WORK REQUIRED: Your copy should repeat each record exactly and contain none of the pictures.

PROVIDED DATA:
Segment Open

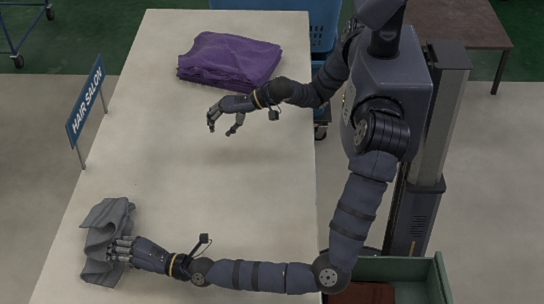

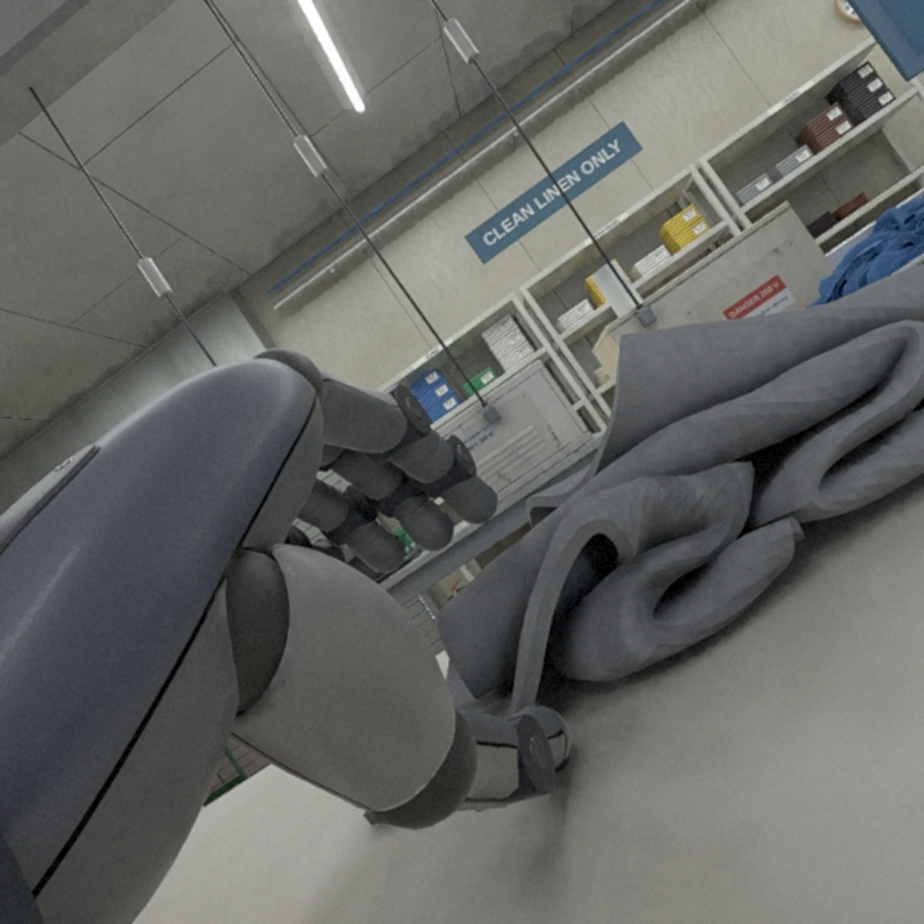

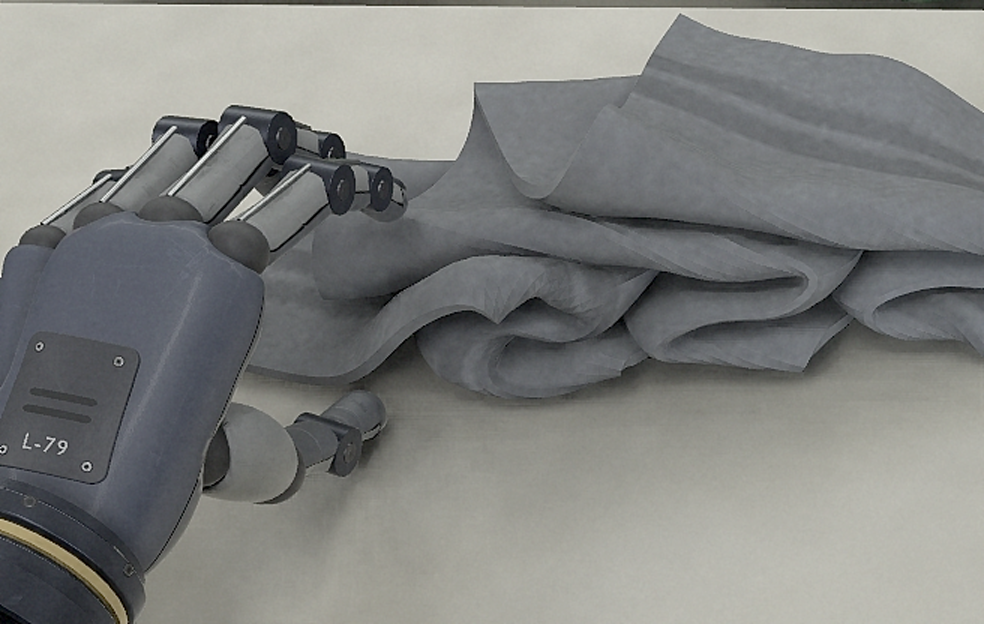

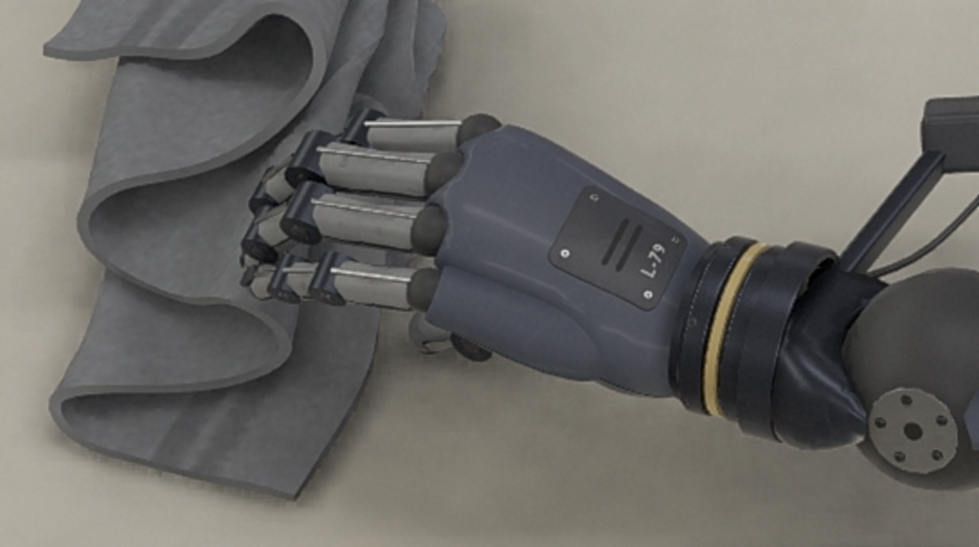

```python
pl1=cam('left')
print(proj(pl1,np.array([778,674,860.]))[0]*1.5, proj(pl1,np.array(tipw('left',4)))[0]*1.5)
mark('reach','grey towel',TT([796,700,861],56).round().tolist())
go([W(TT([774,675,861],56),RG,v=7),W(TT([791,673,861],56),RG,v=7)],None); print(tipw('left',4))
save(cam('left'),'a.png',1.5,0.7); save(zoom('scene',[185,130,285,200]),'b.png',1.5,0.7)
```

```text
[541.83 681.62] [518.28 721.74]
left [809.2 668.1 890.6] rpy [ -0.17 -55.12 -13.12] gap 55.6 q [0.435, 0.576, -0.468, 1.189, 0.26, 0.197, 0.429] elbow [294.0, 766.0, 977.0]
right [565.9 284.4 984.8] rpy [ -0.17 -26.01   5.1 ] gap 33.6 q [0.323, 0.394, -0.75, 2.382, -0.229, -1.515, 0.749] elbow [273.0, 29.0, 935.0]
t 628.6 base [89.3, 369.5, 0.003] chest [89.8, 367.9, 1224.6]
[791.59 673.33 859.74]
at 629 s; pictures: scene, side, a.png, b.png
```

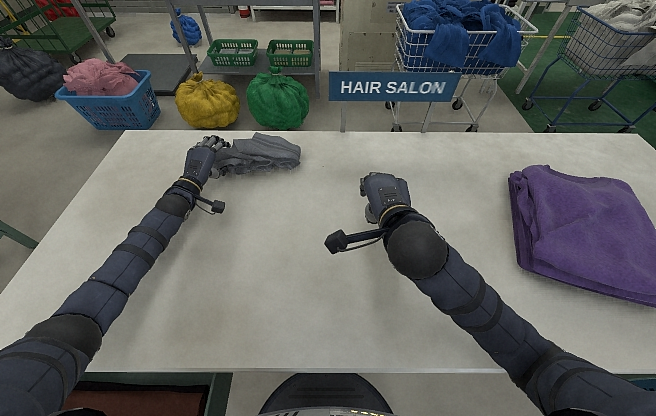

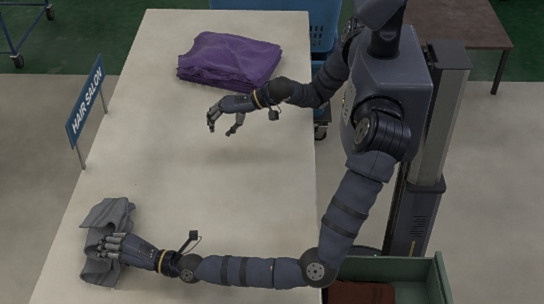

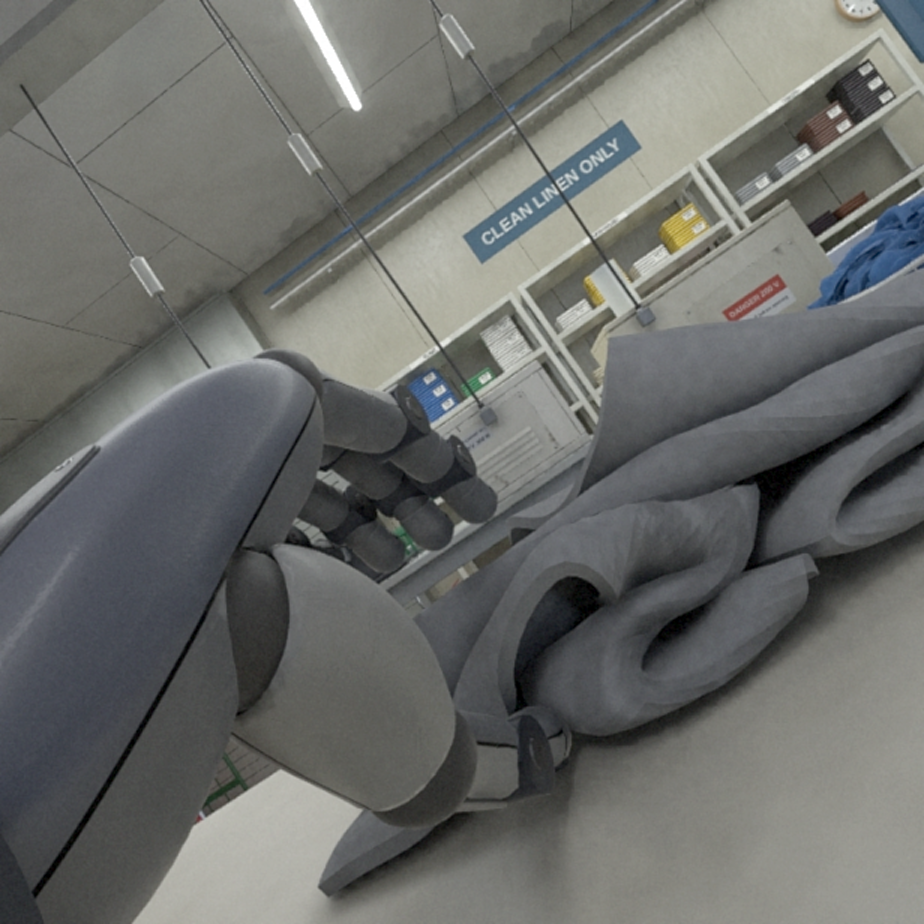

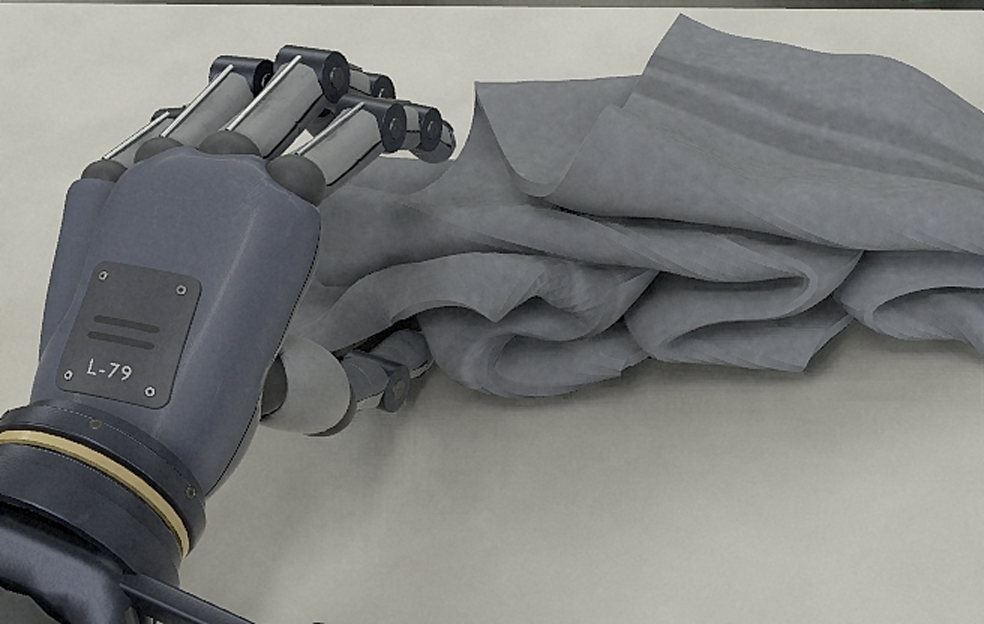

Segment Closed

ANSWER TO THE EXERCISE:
```python
pl1=cam('left')
print(proj(pl1,np.array([778,674,860.]))[0]*1.5, proj(pl1,np.array(tipw('left',4)))[0]*1.5)
mark('reach','grey towel',TT([796,700,861],56).round().tolist())
go([W(TT([774,675,861],56),RG,v=7),W(TT([791,673,861],56),RG,v=7)],None); print(tipw('left',4))
save(cam('left'),'a.png',1.5,0.7); save(zoom('scene',[185,130,285,200]),'b.png',1.5,0.7)
```

```text
[541.83 681.62] [518.28 721.74]
left [809.2 668.1 890.6] rpy [ -0.17 -55.12 -13.12] gap 55.6 q [0.435, 0.576, -0.468, 1.189, 0.26, 0.197, 0.429] elbow [294.0, 766.0, 977.0]
right [565.9 284.4 984.8] rpy [ -0.17 -26.01   5.1 ] gap 33.6 q [0.323, 0.394, -0.75, 2.382, -0.229, -1.515, 0.749] elbow [273.0, 29.0, 935.0]
t 628.6 base [89.3, 369.5, 0.003] chest [89.8, 367.9, 1224.6]
[791.59 673.33 859.74]
at 629 s; pictures: scene, side, a.png, b.png
```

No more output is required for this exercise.